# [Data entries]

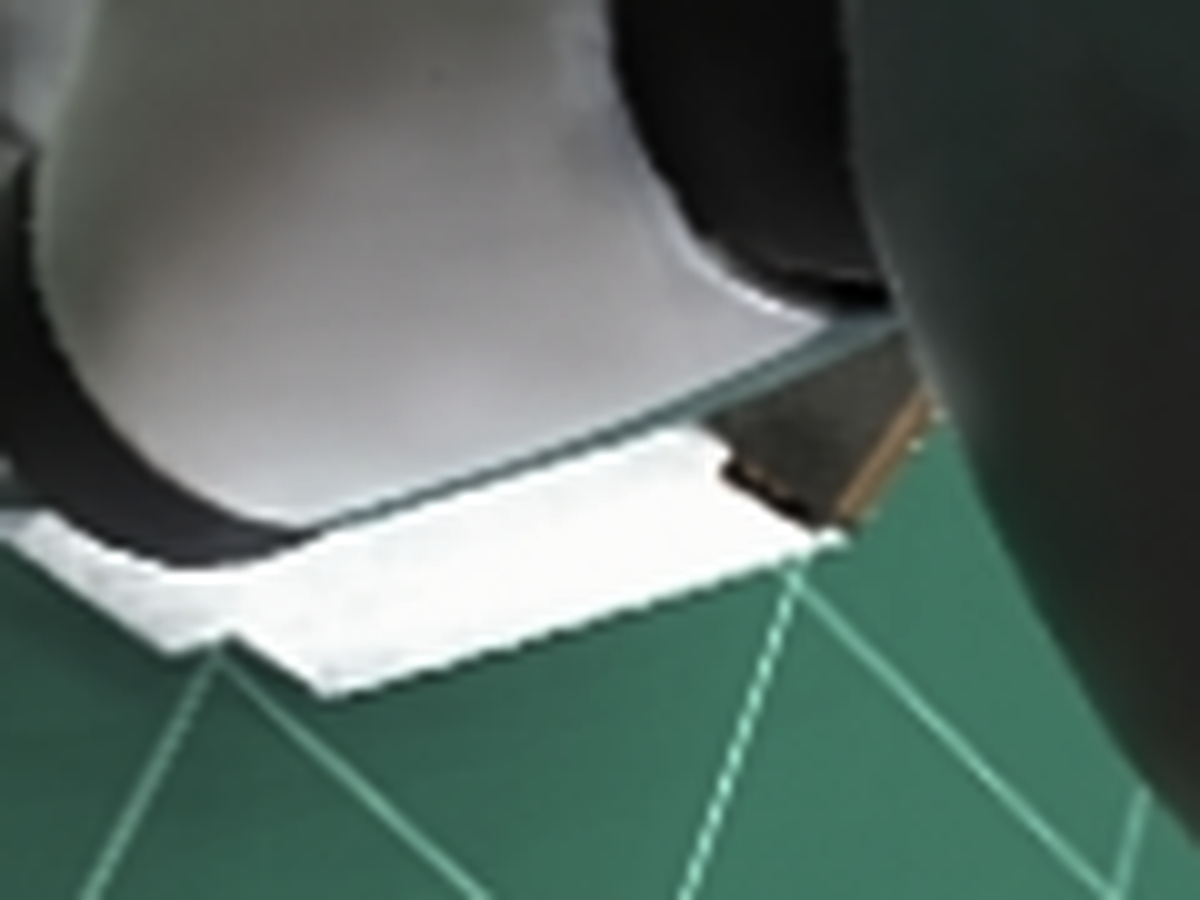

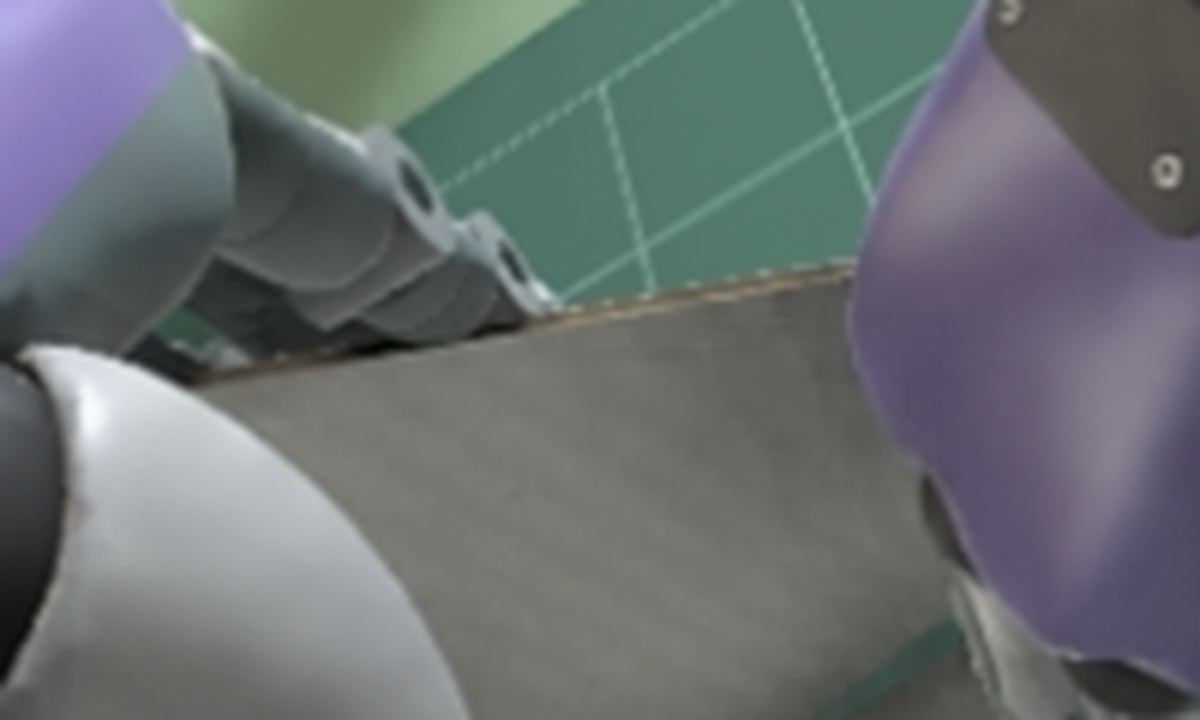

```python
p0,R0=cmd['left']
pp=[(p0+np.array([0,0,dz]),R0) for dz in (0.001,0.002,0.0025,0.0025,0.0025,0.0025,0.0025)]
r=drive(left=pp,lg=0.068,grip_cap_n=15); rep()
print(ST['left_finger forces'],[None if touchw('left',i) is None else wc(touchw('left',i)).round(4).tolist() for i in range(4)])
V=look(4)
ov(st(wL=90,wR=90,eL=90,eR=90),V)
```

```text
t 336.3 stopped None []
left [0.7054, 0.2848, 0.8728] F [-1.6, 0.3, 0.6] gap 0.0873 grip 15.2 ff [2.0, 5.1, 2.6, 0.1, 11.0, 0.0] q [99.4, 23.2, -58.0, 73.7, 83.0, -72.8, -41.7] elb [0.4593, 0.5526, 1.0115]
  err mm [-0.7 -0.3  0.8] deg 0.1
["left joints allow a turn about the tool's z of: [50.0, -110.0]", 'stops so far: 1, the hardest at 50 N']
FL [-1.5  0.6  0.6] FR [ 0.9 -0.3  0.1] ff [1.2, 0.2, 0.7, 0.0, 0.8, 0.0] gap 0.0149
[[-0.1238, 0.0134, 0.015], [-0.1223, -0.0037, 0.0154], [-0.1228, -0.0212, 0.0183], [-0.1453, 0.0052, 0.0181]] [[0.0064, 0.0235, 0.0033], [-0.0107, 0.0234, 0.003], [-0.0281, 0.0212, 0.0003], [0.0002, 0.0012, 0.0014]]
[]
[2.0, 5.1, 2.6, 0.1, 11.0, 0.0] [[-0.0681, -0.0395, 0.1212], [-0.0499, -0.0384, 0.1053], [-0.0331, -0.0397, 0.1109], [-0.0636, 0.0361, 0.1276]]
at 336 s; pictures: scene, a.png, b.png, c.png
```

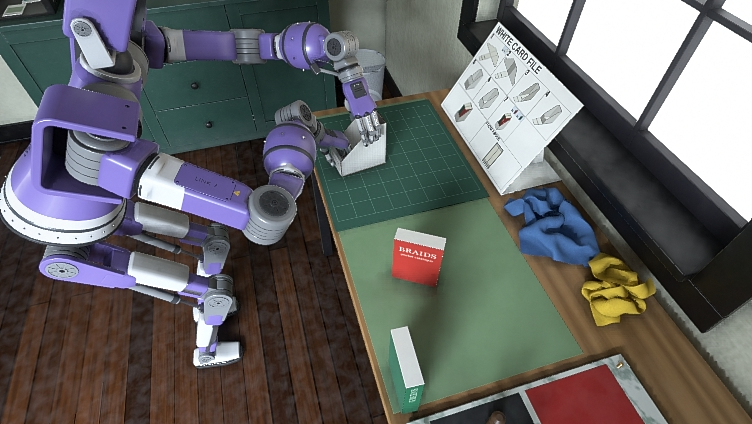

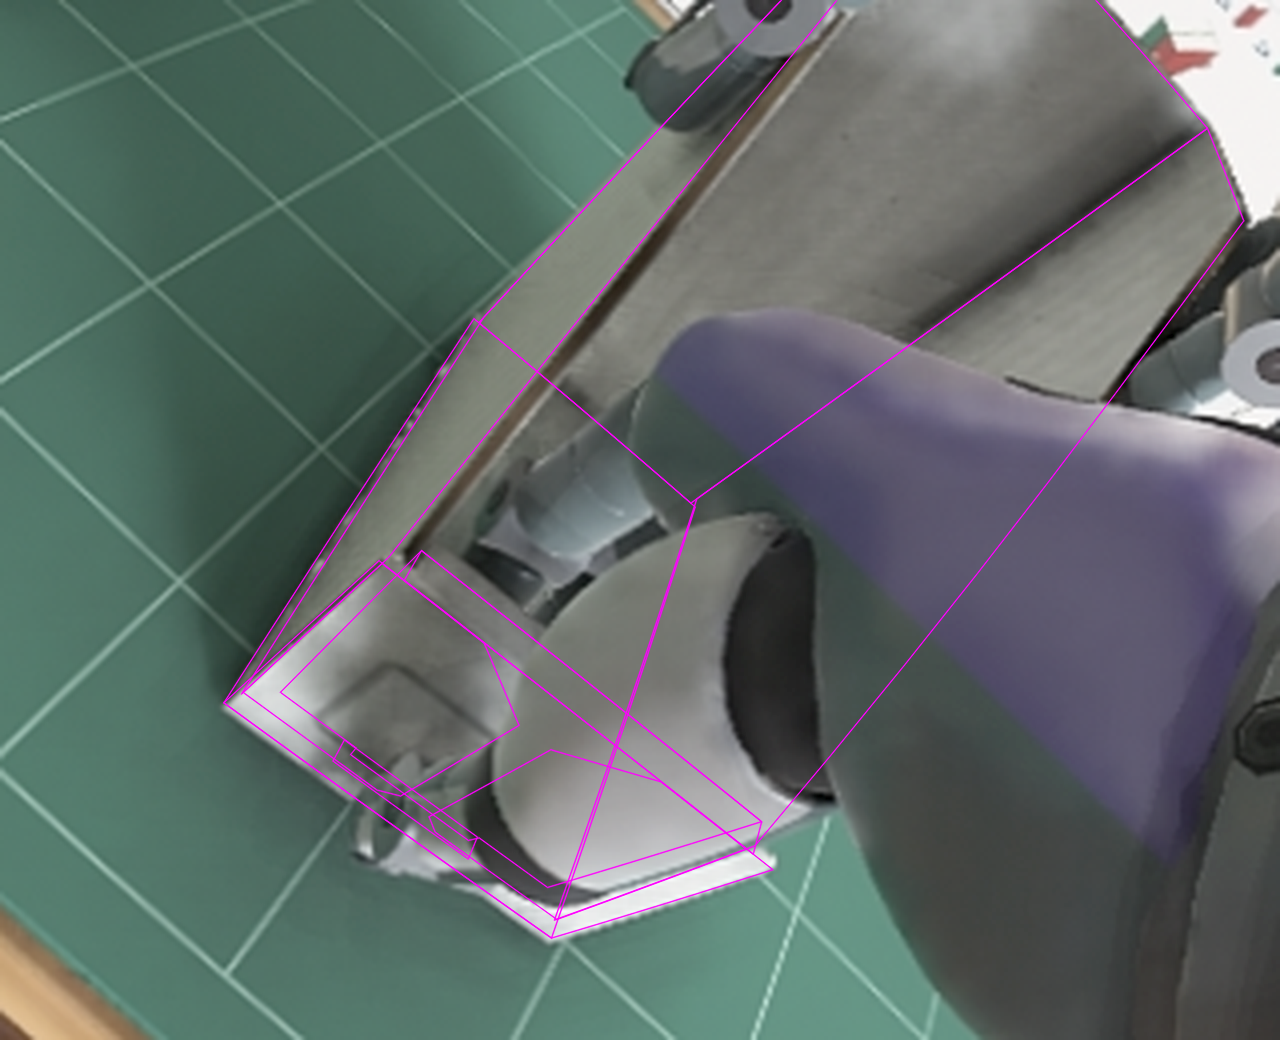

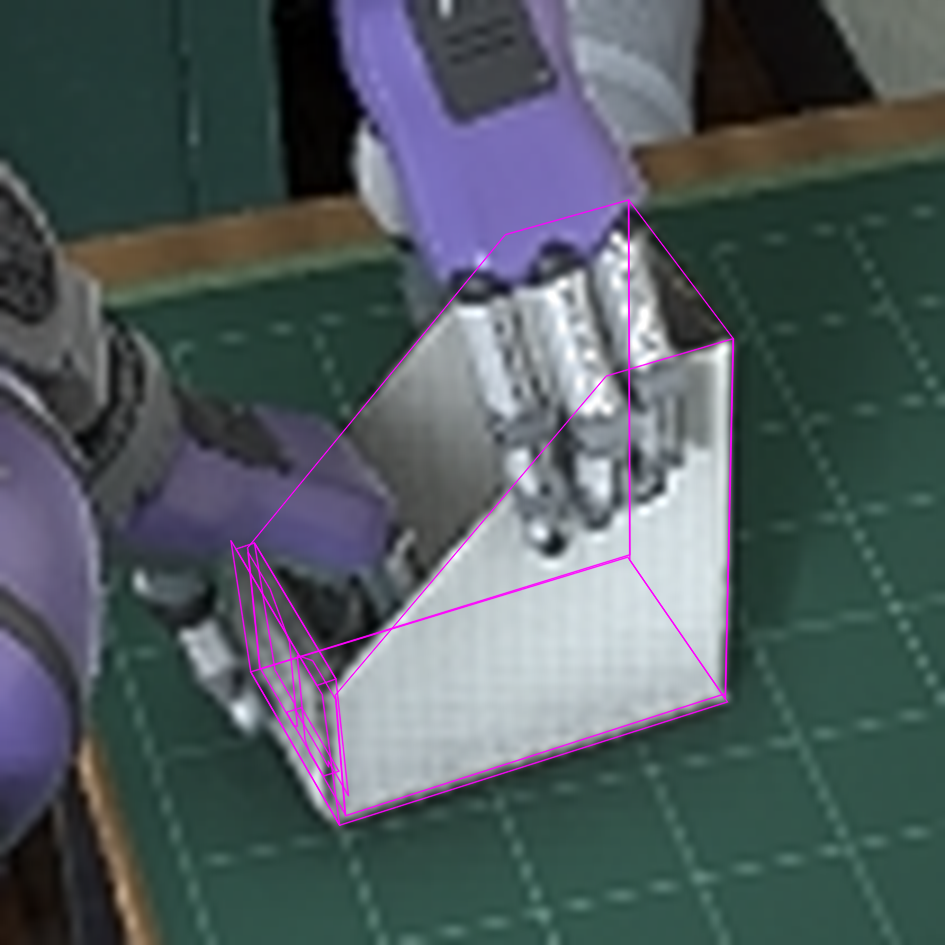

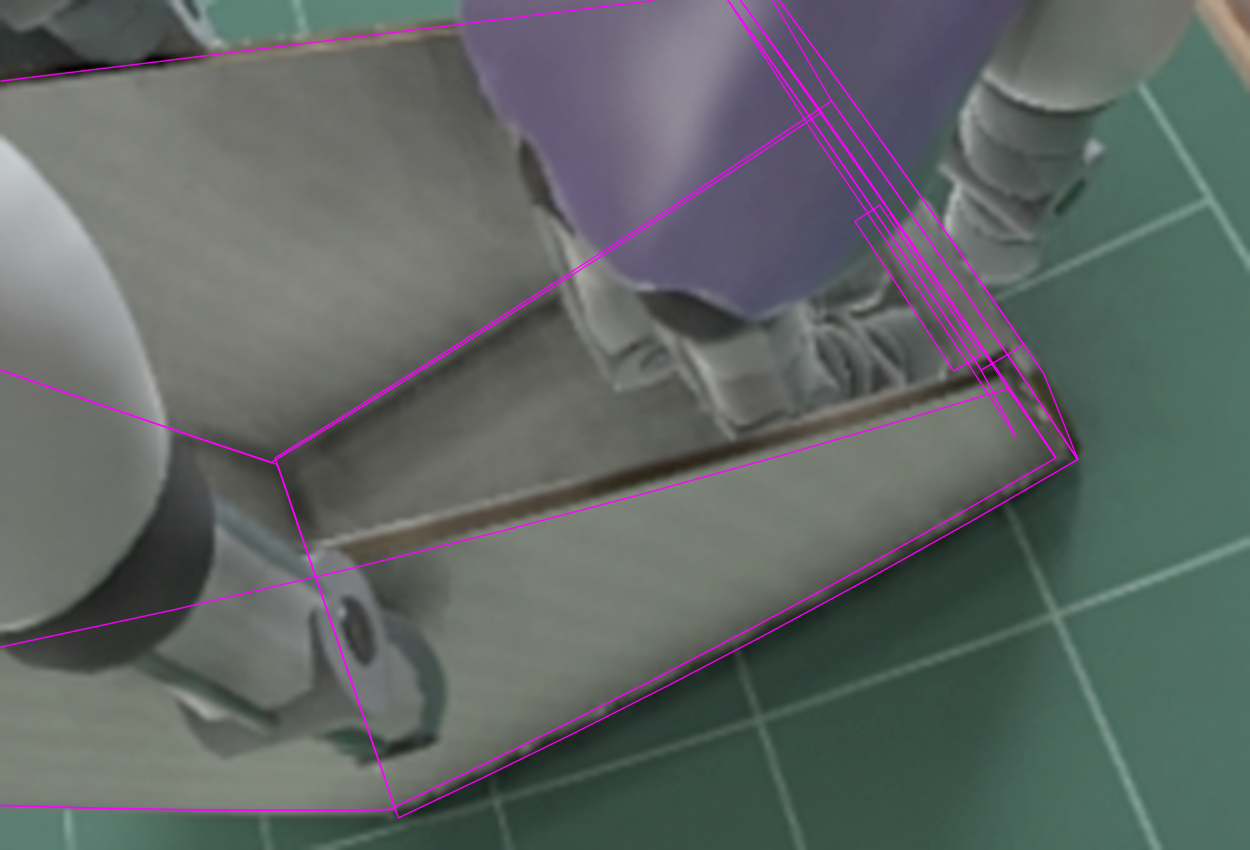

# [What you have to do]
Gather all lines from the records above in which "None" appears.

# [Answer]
print(ST['left_finger forces'],[None if touchw('left',i) is None else wc(touchw('left',i)).round(4).tolist() for i in range(4)])
t 336.3 stopped None []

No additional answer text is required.